Lucero - All A Man Should Do

Ato Records

Met ‘All A Man Should Do’, de opvolger van ‘Women and Work’ uit 2012, bevestigt de groep rond frontman Ben Nichols dat de genadeloze complexiteit van relaties een van haar meest geliefde en uitgesproken kernthema’s vormt. 

All A Man Should Do



Veel van wat op het nieuwe album van Lucero te horen is heeft te maken met het verouderingsproces, met de zoektocht als artiest en het verantwoorden van keuzes. Muzikaal gezien vertaalt zich dat in een classic Memphis-album dat de voorlopige eindhalte is van een maar liefst vijfentwintig jaar durend proces. Centraal op het nieuwe album staat de erg rauwe, lichtdronken rasp van Nichols, die begeleid wordt door rootsy altcountryrock met jazzy tinten (mede dankzij de inbreng van saxofonist Jim Spake).
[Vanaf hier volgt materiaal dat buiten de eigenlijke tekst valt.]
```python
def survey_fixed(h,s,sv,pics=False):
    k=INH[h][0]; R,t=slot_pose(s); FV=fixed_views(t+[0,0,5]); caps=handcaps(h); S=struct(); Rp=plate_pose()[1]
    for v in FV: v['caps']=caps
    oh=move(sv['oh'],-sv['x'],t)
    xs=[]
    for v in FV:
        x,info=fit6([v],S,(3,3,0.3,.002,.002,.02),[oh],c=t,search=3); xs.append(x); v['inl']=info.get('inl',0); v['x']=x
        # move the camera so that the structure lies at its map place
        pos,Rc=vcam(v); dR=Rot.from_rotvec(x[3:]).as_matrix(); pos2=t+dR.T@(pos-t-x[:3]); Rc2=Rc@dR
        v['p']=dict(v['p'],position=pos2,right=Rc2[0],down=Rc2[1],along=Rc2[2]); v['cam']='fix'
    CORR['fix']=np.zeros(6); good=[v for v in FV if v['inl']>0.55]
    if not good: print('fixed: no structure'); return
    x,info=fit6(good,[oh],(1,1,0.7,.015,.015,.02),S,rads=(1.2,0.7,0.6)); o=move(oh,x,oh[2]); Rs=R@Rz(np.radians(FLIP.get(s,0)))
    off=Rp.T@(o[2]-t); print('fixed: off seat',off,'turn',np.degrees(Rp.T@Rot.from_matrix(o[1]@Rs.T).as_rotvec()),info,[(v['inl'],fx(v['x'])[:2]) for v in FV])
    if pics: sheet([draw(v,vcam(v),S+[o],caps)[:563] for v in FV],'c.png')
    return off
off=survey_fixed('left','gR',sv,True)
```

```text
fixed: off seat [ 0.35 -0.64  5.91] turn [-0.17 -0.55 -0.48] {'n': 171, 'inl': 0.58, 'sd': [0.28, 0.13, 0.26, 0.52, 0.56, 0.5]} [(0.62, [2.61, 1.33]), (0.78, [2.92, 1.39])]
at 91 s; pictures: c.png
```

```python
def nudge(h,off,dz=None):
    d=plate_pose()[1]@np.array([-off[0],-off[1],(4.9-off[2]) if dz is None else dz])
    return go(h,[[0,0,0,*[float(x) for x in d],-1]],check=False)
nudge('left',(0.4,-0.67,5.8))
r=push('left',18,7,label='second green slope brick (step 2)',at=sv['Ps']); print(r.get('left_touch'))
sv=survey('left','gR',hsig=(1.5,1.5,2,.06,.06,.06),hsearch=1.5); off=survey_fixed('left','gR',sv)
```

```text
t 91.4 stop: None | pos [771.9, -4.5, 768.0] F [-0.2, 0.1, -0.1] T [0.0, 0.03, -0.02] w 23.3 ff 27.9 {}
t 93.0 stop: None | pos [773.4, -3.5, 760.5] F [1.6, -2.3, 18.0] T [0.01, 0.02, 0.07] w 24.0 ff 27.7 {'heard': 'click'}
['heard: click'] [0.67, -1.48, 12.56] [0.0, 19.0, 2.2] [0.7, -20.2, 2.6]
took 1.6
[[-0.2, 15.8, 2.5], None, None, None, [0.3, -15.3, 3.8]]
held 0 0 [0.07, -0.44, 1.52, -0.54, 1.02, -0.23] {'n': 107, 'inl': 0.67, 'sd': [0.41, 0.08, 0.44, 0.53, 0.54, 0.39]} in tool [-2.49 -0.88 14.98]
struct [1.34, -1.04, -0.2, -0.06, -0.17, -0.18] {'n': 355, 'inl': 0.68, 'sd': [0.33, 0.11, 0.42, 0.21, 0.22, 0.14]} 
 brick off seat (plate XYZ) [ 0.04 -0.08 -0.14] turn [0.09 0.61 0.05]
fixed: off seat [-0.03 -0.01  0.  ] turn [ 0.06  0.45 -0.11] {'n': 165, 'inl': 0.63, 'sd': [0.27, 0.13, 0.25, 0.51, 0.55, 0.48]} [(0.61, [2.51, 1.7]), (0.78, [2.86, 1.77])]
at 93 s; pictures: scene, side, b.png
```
Maar laat ons beginnen met de erg fraaie hoes die ‘All A Man Should Do’ siert: een portret van woonblokken en telefoonkabels in het prille ochtendlicht. Een blik vanuit een of andere in files verdronken highway op het maar alle te drukke, stedelijke leven in Memphis, Tennessee.
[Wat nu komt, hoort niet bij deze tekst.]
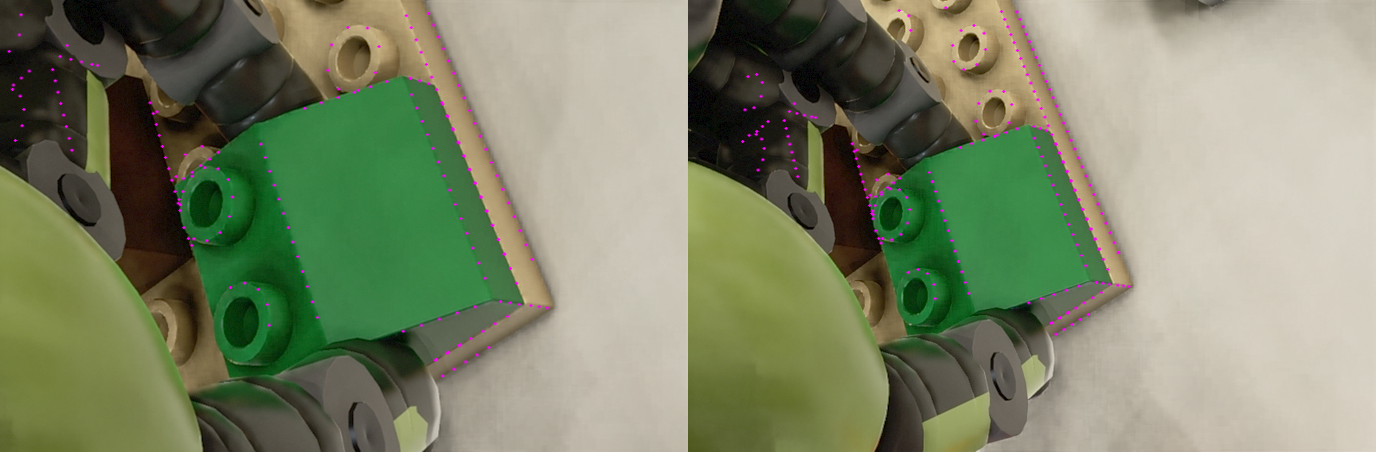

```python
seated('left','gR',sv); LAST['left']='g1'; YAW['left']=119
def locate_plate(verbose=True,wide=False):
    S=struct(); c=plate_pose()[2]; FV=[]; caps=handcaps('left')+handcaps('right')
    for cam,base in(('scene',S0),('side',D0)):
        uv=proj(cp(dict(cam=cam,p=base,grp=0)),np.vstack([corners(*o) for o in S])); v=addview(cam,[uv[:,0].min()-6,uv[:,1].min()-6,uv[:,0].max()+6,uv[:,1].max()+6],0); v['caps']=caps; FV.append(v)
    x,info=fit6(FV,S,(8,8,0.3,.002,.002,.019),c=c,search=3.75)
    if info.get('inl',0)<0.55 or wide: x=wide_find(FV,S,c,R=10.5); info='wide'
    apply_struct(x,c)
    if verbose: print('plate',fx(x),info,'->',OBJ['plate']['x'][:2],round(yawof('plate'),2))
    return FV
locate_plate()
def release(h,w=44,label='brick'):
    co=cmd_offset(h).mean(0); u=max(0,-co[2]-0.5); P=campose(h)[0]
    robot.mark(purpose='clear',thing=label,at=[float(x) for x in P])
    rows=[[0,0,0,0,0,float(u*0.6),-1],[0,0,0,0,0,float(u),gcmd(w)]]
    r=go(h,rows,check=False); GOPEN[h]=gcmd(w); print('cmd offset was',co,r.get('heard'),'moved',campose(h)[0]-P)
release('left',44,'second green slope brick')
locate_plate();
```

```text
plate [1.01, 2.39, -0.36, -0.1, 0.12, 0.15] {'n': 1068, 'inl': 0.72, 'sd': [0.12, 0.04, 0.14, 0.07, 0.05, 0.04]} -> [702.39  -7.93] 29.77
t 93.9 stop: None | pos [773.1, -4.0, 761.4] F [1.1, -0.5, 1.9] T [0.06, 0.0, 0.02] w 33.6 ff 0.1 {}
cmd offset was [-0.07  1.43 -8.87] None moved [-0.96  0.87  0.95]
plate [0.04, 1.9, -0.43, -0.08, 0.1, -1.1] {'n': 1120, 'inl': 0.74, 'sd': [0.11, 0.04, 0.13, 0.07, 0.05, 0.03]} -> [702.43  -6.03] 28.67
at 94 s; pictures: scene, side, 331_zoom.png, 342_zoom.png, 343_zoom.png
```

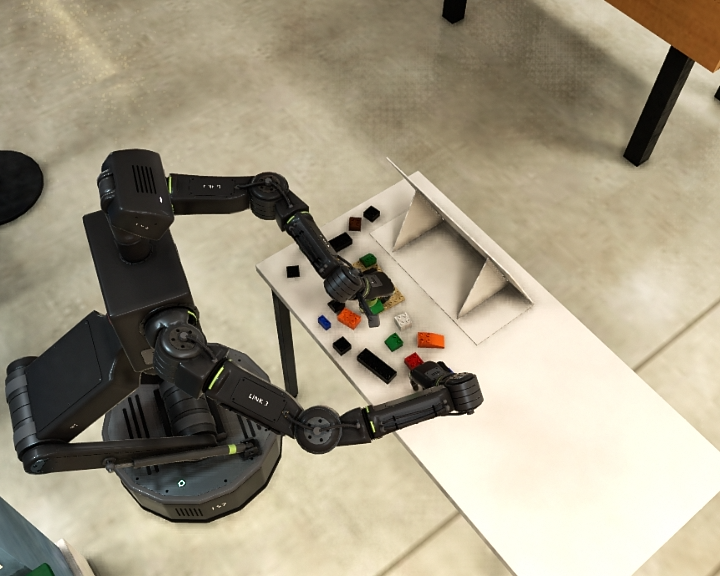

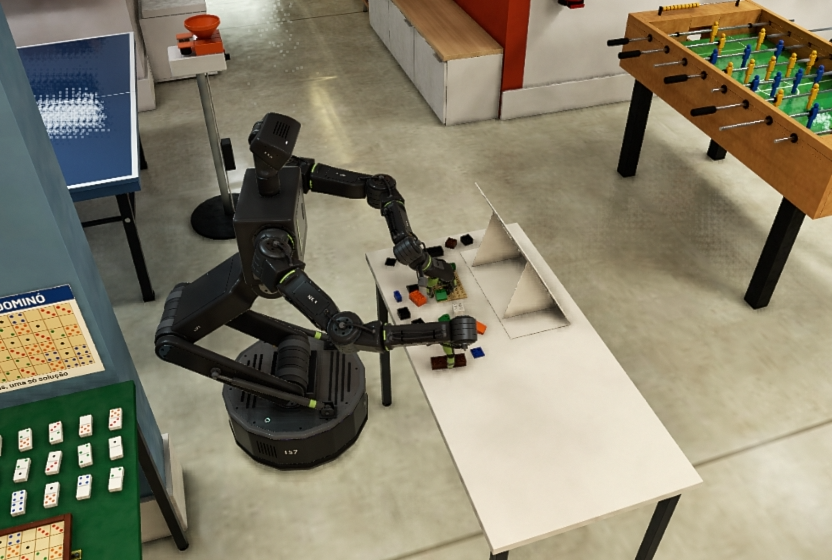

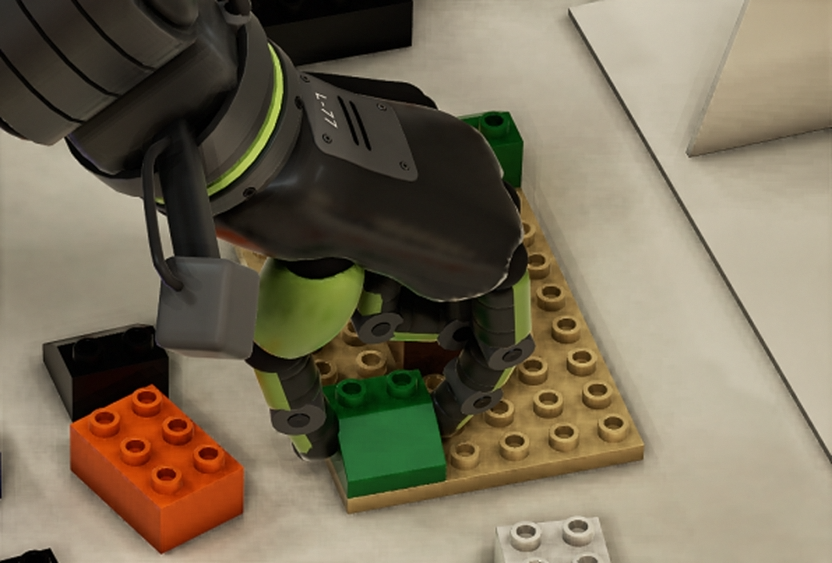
Lucero werkte voor dit album samen met producer Ted Hutt (Old Crow Medicine Show, Flogging Molly,..) in de stilaan erg vertrouwde Memphis Ardent Studios waar onder meer alle Big Star-albums opgenomen werden en een plejade aan artiesten (Led Zeppelin, REM, Dylan, The White Stripes, Cat Power,..) kind aan huis zijn. Niet echt toevallig dus dat de band op ‘All A Man Should Do’ een nummer van Big Star onder handen neemt. I Fell In Love With A Girl bevat backingvocals van ex-Big Star-drummer Jody Stephens. En ook de albumtitel is een subtiele verwijzing naar die band.

Het is het achtste album voor Lucero inmiddels. De jaren van zingen over heartbreaks en highways hebben stilaan hun tol geëist en zodoende komt de band op dit album iets bedachtzamer voor de dag. Dat uit zich ook zeer duidelijk in de muziek, die iets minder de rauwe, rock-’n-rollerige Memphiskant opzoekt, maar de introspectieve kanten van het bestaan onderzoekt. Ten opzichte van eerdere albums van de band ligt het tempo gevoelig trager en ligt de focus op het gevoel.

Opener Baby Don’t You Want Me rolt meteen goed binnen. Een song die het vast goed doet onderweg op de radio. We horen degelijke, goed uitgevoerde countryrock die duidelijk de connectie met Big Star in de verf zet. Meteen ook duidelijk: het groen achter de oren van de band is vervaagd.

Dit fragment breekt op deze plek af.